Ini adalah kali pertama saya ke area Istana Negara. Mobil kami merapat, kaca kami buka. Satpam mengarahkan kami untuk maju dan kekiri.
Kiri yang mana? itu yang kami tidak tau. Akhirnya karena tidak paham tentang maksud “kiri”-nya, kami malah bablas dan parkir.
Dari kejauhan, satpam itu berteriak “Bapak itu suruh lapor malah bablas”. Nadanya kurang menyenangkan. Apa boleh tamu di bentak-bentak? Mungkin kami bukan tamu, karena kami bawa undangan. Adanya kan tamu tak diundang. Bukan, tamu bawa undangan.
Proses menyalahkan kami masih berlanjut saat kami mendekat ke Pos Pelaporan.
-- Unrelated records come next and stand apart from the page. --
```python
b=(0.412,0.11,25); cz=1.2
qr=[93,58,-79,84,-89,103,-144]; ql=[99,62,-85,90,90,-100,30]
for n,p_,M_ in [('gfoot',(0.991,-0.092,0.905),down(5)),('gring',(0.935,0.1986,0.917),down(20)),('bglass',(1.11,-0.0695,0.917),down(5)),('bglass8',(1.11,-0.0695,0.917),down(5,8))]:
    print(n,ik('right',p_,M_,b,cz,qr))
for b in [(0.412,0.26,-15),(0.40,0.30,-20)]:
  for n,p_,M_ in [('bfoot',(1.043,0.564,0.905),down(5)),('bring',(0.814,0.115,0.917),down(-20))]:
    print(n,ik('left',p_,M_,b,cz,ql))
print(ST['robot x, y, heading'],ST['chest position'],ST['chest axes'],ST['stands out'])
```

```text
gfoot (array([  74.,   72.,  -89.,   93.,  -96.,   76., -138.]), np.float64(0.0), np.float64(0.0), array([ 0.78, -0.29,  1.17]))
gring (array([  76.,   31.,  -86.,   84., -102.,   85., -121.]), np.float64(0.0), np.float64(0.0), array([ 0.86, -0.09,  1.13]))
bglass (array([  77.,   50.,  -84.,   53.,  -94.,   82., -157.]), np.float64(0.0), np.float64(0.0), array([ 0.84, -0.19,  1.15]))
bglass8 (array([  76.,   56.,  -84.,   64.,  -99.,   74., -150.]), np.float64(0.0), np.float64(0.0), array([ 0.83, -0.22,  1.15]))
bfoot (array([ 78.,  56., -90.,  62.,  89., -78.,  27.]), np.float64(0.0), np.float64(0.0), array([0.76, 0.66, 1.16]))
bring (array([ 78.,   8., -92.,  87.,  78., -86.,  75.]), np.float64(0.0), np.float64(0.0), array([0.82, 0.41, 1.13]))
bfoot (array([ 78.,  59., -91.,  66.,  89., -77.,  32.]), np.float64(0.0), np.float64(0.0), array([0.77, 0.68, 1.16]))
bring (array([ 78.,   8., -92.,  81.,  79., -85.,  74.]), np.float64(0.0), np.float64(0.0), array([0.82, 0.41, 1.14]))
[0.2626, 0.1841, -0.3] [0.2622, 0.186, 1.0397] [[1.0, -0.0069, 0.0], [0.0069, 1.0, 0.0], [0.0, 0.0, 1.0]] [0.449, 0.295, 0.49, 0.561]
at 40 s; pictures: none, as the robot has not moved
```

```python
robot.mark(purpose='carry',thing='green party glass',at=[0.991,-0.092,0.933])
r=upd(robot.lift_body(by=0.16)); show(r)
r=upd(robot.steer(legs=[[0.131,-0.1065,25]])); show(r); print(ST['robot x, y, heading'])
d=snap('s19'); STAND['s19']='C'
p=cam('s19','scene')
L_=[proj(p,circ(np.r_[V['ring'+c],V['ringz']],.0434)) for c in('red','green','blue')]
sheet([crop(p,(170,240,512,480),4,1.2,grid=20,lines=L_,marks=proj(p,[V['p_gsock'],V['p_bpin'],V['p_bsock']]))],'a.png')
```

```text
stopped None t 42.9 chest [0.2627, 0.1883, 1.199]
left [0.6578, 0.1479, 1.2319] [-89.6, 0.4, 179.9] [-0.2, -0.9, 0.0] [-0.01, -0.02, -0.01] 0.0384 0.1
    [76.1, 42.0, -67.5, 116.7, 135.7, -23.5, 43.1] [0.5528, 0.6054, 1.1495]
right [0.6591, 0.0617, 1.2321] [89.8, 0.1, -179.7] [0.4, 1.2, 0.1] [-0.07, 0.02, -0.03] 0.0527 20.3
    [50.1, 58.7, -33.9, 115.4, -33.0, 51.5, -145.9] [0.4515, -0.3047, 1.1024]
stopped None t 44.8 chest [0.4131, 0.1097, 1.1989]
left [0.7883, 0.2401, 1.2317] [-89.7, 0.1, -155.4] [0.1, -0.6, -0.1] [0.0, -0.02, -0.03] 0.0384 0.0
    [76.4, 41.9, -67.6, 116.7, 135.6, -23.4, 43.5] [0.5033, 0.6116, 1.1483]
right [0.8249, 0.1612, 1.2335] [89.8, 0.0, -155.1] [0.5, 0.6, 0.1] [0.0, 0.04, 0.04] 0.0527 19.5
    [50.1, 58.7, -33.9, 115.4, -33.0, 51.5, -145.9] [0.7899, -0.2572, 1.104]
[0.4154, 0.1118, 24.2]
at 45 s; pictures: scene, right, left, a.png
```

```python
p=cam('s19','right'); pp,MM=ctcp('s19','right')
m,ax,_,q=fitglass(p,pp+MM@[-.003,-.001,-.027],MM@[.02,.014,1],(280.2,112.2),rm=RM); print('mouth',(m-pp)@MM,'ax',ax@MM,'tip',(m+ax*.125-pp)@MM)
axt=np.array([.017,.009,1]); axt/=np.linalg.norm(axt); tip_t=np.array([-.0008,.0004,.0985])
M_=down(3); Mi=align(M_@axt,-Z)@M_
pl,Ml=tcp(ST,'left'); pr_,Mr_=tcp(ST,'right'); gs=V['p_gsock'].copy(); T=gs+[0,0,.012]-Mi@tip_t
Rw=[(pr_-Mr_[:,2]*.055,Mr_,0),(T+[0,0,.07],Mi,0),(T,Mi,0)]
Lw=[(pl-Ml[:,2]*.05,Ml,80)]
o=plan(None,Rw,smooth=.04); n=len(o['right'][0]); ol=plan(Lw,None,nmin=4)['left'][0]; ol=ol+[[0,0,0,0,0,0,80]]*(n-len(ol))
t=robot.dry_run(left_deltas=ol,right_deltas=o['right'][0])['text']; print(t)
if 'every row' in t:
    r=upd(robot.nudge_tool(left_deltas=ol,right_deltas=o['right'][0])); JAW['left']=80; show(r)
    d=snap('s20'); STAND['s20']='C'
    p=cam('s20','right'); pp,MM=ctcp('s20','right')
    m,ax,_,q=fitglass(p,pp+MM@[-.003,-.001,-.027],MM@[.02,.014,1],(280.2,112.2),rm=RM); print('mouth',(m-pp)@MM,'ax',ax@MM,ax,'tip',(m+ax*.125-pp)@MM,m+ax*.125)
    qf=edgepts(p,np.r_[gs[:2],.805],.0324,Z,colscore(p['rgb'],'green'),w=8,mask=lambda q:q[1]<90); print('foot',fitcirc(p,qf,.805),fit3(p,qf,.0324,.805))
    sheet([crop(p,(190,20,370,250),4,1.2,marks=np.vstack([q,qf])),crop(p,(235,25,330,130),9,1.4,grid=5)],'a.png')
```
Kata satpamnya, “Sampean itu lho, disuruh lapor malah bablas”.
Saya langsung jabat tangannya dengan kedua tangan saya. Saya sungkem, menundukkan badan. Saya berkata dengan halus dan perlahan, “Maaf ya pak, mohon maafkan saya”.
Satpam itu bingung. Ini bukan idul fitri, tapi ada yang maaf-maafan.
Satpam itu pergi, melanjutkan urusannya. Saya melanjutkan urusan saya, memasukan surat ke dropbox karena tidak boleh masuk ke gedung untuk mengantarkan surat. Alhamdulillah, gaperlu antigen hehe.
Amarah itu api. Disiram air ia mati. Maaf adalah air. Sungkem adalah air bah, banjir yang merendam kemarahan. Camkan, untuk diriku sendiri.